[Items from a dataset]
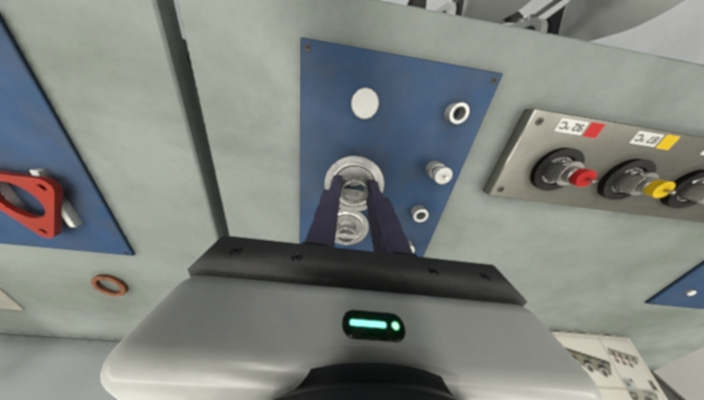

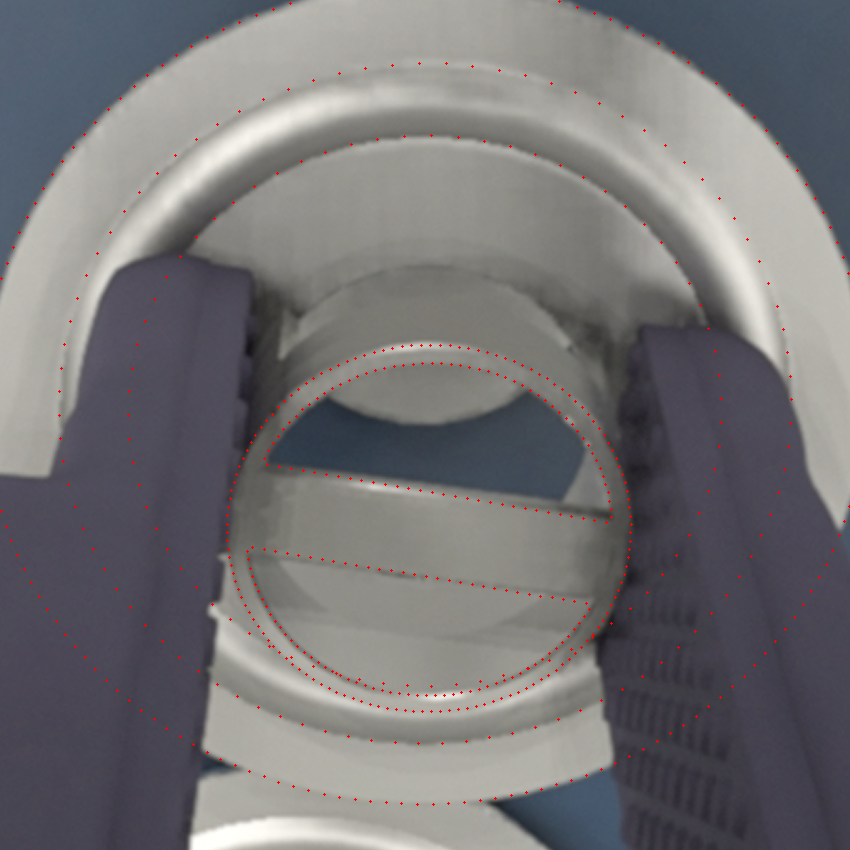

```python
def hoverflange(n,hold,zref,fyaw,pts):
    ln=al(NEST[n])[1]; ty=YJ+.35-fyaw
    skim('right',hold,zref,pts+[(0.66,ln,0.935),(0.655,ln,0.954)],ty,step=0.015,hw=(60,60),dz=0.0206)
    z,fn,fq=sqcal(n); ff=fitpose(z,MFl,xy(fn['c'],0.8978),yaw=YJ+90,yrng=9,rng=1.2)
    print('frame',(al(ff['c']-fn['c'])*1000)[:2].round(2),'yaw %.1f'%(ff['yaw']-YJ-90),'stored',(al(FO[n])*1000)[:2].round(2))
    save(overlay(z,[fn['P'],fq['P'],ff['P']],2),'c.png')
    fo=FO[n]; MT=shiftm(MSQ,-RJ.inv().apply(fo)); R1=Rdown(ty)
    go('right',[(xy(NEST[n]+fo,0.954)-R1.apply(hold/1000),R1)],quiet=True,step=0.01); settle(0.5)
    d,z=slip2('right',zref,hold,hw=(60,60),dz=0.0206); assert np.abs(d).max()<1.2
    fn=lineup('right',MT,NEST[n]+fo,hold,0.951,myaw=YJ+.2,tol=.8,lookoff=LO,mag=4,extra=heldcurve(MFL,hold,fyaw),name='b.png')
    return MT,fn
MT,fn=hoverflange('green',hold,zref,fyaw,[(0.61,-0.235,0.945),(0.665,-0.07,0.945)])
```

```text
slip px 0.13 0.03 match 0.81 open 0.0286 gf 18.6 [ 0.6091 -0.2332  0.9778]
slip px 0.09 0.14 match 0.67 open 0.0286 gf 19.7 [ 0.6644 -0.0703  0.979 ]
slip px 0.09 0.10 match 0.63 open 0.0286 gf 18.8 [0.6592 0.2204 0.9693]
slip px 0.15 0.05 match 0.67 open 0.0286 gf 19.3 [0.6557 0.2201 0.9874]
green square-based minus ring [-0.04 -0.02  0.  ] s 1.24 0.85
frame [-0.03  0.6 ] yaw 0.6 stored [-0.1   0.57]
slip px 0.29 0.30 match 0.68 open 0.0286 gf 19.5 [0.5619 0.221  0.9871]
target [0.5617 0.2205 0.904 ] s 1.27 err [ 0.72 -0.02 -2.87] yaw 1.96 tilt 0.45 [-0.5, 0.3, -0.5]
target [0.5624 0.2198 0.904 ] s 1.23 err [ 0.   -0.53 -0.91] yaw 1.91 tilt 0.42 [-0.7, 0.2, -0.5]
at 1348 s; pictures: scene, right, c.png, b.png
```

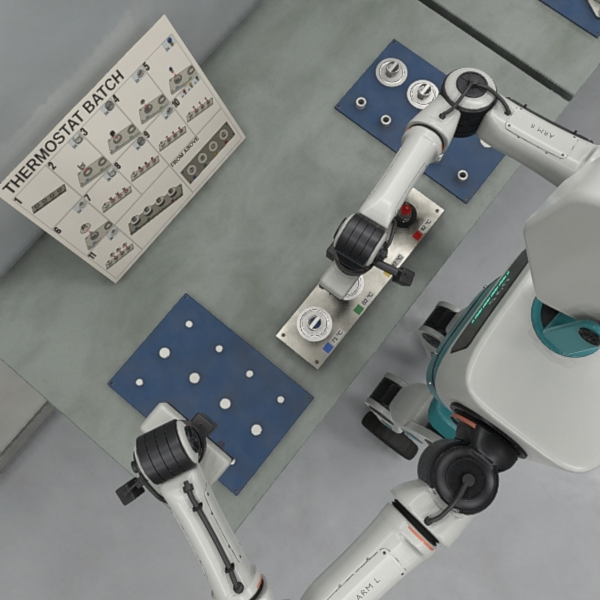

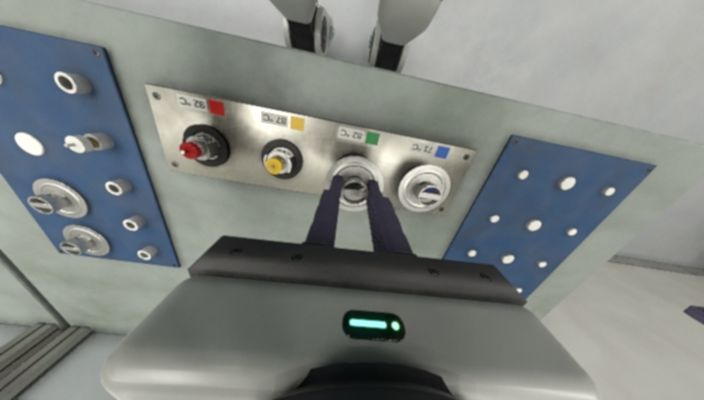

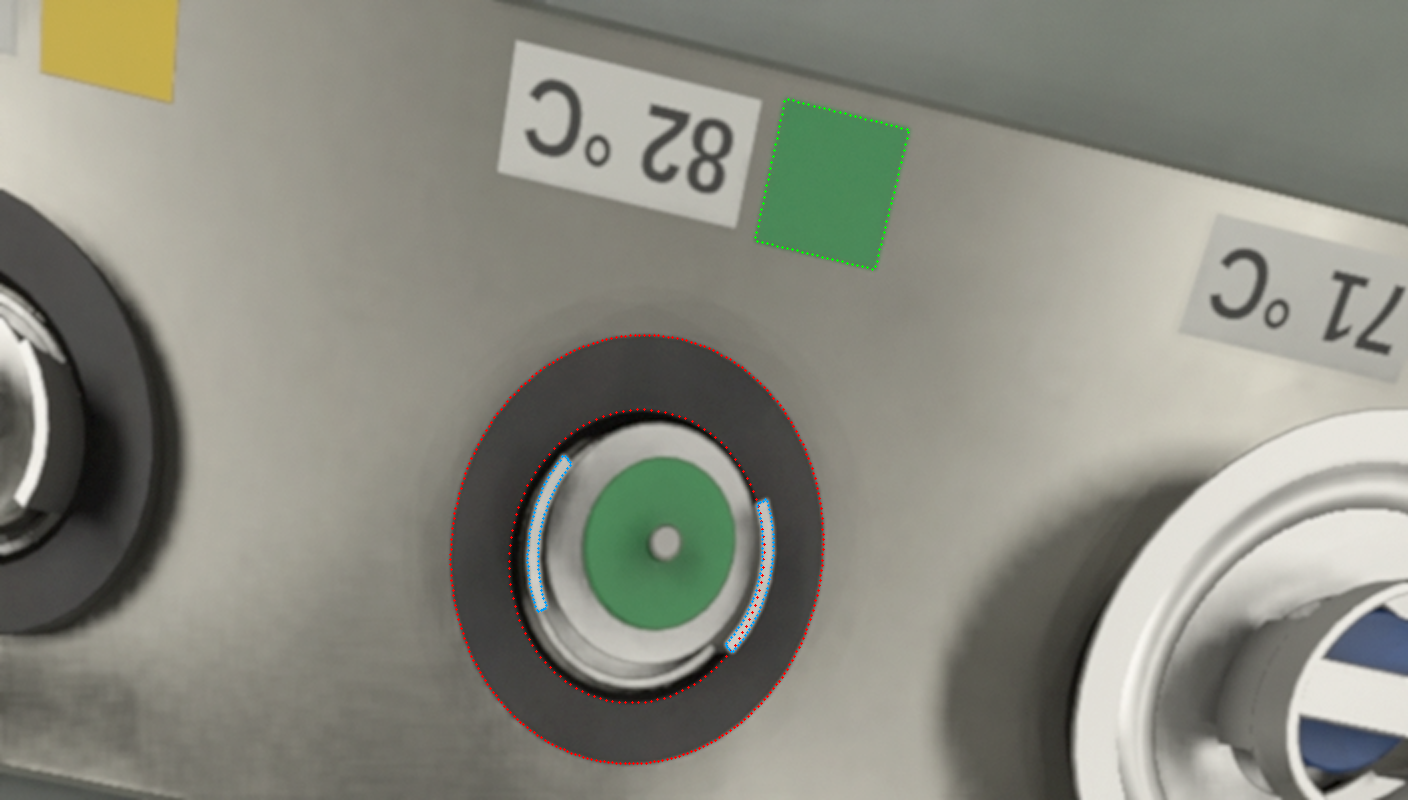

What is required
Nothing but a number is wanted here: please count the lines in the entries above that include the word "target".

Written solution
2